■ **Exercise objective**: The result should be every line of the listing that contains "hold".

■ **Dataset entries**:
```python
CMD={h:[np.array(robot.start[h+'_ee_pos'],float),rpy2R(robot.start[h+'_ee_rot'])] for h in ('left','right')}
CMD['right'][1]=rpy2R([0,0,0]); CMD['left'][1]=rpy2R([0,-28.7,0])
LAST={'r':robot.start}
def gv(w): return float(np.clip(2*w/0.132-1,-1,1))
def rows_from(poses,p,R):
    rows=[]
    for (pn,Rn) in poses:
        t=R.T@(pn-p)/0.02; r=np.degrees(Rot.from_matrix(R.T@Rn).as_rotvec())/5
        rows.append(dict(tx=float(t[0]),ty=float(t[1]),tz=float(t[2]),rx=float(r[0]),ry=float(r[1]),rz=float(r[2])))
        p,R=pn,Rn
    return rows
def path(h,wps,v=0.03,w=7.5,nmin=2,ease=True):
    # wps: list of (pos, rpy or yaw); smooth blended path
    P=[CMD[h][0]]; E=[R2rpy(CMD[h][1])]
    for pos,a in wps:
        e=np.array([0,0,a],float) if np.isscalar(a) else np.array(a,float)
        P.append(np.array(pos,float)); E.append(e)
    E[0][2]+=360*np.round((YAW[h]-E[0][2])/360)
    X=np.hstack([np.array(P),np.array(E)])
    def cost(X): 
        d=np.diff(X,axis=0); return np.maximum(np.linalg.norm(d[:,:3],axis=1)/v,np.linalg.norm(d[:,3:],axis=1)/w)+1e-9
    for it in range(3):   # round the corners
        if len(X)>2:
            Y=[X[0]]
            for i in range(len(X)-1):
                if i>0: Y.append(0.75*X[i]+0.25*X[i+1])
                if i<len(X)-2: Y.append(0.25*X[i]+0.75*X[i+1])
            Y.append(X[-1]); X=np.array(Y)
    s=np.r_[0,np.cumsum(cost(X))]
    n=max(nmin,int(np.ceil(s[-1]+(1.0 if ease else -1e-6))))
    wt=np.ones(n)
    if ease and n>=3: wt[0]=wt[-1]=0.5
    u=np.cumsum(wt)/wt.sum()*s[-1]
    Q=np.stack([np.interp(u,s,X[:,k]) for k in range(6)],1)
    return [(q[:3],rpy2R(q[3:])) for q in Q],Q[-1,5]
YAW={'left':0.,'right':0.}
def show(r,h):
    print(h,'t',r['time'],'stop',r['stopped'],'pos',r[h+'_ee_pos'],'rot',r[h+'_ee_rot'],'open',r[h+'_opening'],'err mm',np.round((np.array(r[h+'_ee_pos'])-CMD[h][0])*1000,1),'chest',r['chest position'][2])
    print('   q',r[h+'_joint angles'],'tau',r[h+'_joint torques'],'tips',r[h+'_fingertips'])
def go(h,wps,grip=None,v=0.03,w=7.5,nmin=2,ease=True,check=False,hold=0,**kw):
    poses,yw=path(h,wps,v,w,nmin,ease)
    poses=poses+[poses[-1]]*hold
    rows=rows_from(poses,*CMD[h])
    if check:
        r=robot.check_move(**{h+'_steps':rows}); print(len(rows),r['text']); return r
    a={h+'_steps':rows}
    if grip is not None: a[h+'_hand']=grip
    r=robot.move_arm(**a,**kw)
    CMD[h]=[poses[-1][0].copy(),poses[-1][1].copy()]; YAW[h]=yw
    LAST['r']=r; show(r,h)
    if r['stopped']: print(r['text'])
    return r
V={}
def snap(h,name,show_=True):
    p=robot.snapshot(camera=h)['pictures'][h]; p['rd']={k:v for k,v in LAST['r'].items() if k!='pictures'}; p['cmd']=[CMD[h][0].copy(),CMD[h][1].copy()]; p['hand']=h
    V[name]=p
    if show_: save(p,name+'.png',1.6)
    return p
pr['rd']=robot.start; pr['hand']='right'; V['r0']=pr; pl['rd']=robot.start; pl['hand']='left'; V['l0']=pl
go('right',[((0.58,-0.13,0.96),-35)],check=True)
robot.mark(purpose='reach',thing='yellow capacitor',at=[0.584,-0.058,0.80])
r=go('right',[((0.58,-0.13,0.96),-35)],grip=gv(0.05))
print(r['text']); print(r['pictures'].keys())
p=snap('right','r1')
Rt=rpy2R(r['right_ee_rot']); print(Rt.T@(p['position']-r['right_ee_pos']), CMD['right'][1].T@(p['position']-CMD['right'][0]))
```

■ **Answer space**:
def go(h,wps,grip=None,v=0.03,w=7.5,nmin=2,ease=True,check=False,hold=0,**kw):
    poses=poses+[poses[-1]]*hold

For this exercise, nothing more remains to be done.